Fourth, adopt utility performance incentive mechanisms (PIMs) that put demand side resources on a level playing field with supply side resources. PIMs can help shift the profit-motive by aligning profits with performance on certain metrics, like successful DR or energy efficiency programs. In the era of load growth and climate change, PIMs should target measures that provide reliability and affordability benefits for all customers.
And fifth, consider new approaches aimed at attracting more flexible and grid-supportive loads. This should apply across the electricity system from the wholesale bulk grid down to the distribution system. Rate design and tariffs that encourage or require new load sources to respond to and react to grid conditions, economic signals, and reliability needs could obviate the need for more expensive alternatives down the line. For example, the Electric Reliability Council of Texas (ERCOT) is proposing the establishment of a Demand Response Monitor to assist market participants and grid operators in making judgements of near-future capacity needs. The Monitor will detect a response by selected load responses attributable to locational marginal prices, coincident peak, conservation alerts, and other ERCOT actions. Over time, ERCOT could use empirical data from the Monitor to predict demand response for other reliability applications.

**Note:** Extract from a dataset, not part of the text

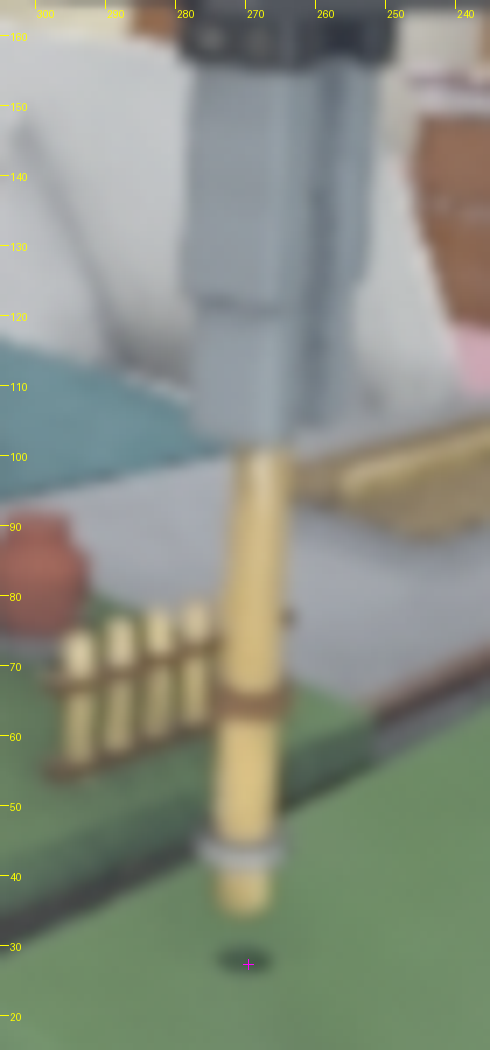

Rather than automatically approving load interconnection requests, utilities could evaluate their approach to cost allocation for grid upgrades or negotiate tariffs that require customer responsiveness under certain conditions. For example, to mitigate the cost of connecting large new loads like data centers, some utilities are requesting upfront payments to cover infrastructure costs and to mitigate the burden of investments on other customers. Google and NV Energy just announced a first-of-its kind clean transition tariff (pending regulatory approval) that enables Google and other energy users to meet growing power demand cleanly and reliably. Another Google pilot will reduce data center electricity consumption when there is high stress on the local power grid. Automakers and utilities are teaming up to expand managed EV charging programs to get ahead of load management before it becomes a problem at the local or system level. In an era in which multiple new loads are competing for the same space on the grid, utilities should consider rewarding those willing to go the extra mile in being a good grid citizen.
As electricity demand grows, so too should the role of demand side solutions. A renewed focus on the load side of the equation will ensure a more cost-effective and efficient grid built to respond to rapidly changing conditions, while also benefiting and protecting customers and mitigating carbon emissions.